Lastly, there’s also the local element. Estonian internet comments (especially on Delfi) are 100 times worse than what you can consider the worst of youtube comments (NO EXAGGERATION). It was so bad, that (as noted by the human rights court’s press release [4]):

in September 2005, the Estonian Minister of Justice had had to respond to public criticism and concern about incessant taunting on public websites in Estonia, Delfi having been named as a source of brutal and arrogant mockery. In his response the Minister of Justice noted that victims of insults could bring a suit against Delfi and claim damages.

Also the 20 comments are documented and translated at http://hudoc.echr.coe.int/sites/eng/pages/search.aspx?i=001-155105#_Toc422230309

And lastly to repeat, “this does not say anything about the laws of other countries, does not create an obligation for other countries to enact similar laws, and does in particular not create any obligations for website owners”

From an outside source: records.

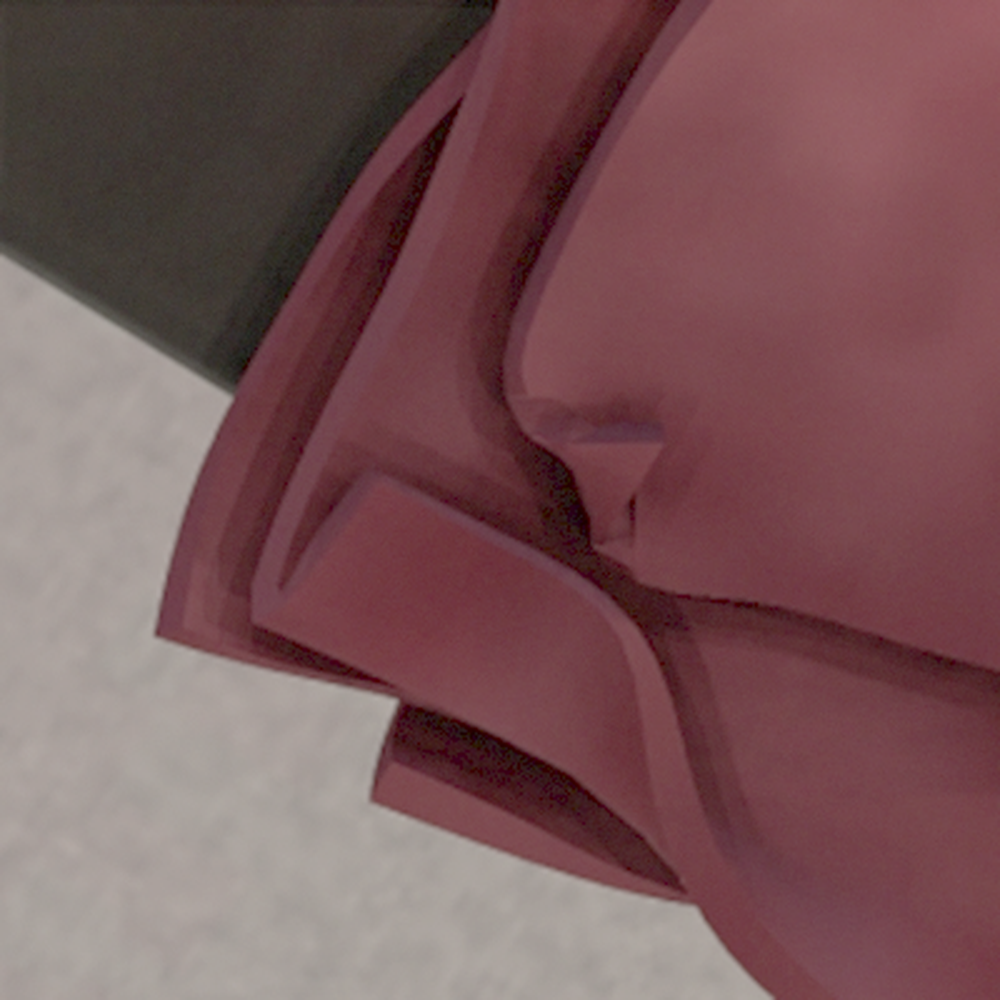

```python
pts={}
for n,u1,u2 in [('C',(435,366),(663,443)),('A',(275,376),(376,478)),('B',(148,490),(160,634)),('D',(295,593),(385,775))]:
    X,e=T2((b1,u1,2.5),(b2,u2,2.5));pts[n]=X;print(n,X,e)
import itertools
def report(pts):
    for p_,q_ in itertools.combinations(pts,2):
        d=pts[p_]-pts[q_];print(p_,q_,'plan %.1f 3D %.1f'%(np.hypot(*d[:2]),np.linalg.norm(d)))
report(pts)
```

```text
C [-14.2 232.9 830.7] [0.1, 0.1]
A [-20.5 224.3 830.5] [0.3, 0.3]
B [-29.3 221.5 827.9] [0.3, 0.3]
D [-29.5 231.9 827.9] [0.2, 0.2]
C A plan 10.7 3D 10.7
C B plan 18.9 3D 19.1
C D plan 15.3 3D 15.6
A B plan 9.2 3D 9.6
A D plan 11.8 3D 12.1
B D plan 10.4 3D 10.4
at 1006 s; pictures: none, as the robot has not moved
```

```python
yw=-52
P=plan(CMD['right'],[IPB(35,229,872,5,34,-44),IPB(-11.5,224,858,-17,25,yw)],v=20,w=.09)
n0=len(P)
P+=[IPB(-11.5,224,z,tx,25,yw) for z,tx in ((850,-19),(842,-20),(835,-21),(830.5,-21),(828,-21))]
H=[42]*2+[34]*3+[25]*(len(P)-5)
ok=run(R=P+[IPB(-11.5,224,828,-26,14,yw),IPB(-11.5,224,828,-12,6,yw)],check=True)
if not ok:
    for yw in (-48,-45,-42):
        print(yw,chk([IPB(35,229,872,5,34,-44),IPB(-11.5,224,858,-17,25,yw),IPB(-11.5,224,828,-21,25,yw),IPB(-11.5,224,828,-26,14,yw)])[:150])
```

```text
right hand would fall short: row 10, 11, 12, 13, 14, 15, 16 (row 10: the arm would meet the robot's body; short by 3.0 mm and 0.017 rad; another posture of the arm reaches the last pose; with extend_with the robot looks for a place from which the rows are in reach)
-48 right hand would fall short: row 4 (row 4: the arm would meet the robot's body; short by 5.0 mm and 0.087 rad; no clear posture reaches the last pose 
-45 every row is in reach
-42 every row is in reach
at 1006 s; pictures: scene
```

– t2t2 from the virtual e-estonia


Existing delivery trucks could be outfitted to support two drones. As a driver enters a dense delivery area/neighborhood he would send off his two drones to deliver smaller packages, and meet back up with him after 2 or 3 of his own deliveries have been completed. The truck could serve as a short range communications beacon/status monitor for the drones, as well as a recharging station.

Ron writes:

Fly the package to the (locked ) backyard…

Better yet, purchase a Bluetooth powered box that clips on your garage door opener button and the drone can open the garage, place the package inside & close the door, then return to meet up with the self driving UPS truck for a recharge before its next delivery.

Or put a “storage shed/box” in the back yard with a drone landing pad on the roof that opens for deliveries.